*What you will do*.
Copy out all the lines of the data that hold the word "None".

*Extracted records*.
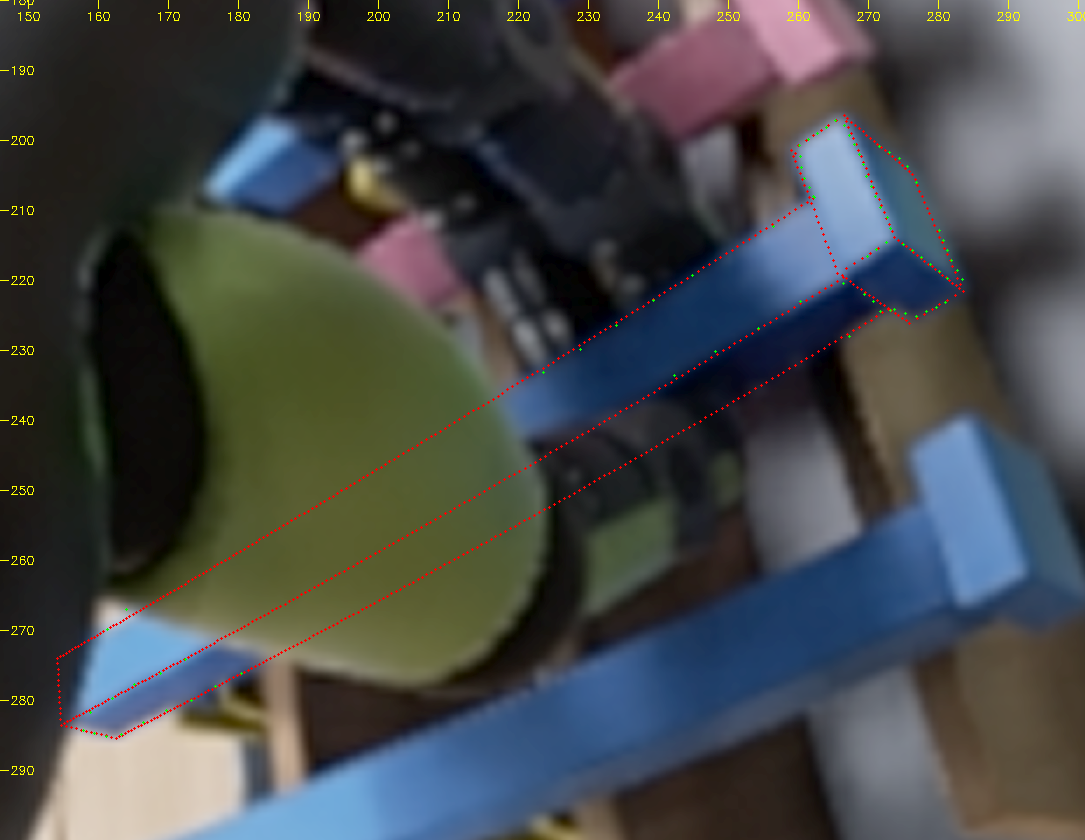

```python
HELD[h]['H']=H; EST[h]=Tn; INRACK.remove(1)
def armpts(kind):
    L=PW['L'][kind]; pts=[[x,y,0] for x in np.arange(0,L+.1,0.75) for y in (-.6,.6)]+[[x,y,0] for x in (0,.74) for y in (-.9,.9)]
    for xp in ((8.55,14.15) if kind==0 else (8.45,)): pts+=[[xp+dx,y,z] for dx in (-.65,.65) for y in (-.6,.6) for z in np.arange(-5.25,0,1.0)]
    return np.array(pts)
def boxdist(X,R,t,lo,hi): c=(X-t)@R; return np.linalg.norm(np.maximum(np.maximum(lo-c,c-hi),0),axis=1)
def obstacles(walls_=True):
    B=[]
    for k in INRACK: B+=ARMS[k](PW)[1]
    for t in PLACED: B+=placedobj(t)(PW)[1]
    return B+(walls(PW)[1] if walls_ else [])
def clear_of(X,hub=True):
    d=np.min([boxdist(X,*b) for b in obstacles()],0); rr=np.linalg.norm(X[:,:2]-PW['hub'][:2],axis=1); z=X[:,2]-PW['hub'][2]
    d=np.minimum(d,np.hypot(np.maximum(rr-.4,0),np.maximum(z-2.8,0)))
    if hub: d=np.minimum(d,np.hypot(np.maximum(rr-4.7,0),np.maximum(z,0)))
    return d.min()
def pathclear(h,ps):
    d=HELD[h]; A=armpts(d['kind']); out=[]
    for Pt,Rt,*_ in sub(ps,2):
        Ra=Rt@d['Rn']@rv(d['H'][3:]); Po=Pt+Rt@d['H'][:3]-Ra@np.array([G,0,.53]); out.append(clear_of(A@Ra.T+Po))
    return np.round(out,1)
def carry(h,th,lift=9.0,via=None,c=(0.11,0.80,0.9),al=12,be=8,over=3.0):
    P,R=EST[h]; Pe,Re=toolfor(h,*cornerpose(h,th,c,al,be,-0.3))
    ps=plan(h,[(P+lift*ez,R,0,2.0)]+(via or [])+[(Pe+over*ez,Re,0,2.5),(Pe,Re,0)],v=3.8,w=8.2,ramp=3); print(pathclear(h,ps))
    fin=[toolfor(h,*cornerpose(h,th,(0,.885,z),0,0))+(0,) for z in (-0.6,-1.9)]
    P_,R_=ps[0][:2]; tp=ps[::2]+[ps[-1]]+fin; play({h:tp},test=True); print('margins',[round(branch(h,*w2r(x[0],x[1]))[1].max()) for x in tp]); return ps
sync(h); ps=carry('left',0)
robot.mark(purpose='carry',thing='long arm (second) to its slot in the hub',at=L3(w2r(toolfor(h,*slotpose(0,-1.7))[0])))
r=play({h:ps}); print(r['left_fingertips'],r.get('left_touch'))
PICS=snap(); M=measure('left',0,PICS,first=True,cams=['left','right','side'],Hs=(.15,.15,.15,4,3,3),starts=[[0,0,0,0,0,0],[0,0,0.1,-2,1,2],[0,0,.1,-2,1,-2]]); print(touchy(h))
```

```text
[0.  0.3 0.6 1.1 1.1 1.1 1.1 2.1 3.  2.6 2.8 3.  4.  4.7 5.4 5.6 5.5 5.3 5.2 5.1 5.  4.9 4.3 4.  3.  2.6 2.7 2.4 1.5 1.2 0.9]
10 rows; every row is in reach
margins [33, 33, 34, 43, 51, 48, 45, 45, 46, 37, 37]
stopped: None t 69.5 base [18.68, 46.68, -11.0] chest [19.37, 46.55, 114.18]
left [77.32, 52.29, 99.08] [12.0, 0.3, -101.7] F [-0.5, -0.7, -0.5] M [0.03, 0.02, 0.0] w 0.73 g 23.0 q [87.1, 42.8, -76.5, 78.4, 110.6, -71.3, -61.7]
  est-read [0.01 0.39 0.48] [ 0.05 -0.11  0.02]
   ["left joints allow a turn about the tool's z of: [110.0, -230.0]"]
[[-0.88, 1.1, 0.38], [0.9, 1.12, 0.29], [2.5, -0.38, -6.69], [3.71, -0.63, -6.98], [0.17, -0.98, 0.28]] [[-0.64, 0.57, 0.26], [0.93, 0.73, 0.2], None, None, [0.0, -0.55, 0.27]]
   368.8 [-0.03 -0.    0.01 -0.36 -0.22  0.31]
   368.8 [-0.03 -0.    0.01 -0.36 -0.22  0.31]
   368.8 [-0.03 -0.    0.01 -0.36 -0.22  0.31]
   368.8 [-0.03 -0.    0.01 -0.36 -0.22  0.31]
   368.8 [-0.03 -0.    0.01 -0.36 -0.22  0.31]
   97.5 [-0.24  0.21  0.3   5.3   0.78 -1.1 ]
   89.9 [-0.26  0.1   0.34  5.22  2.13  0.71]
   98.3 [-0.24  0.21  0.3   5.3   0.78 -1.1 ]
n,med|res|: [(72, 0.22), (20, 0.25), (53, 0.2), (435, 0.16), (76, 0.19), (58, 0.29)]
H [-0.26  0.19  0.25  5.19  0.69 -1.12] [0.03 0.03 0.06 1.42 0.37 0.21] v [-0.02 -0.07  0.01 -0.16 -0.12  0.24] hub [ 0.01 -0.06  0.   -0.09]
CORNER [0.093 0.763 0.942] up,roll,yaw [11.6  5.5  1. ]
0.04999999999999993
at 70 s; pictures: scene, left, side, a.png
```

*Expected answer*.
def carry(h,th,lift=9.0,via=None,c=(0.11,0.80,0.9),al=12,be=8,over=3.0):
stopped: None t 69.5 base [18.68, 46.68, -11.0] chest [19.37, 46.55, 114.18]
[[-0.88, 1.1, 0.38], [0.9, 1.12, 0.29], [2.5, -0.38, -6.69], [3.71, -0.63, -6.98], [0.17, -0.98, 0.28]] [[-0.64, 0.57, 0.26], [0.93, 0.73, 0.2], None, None, [0.0, -0.55, 0.27]]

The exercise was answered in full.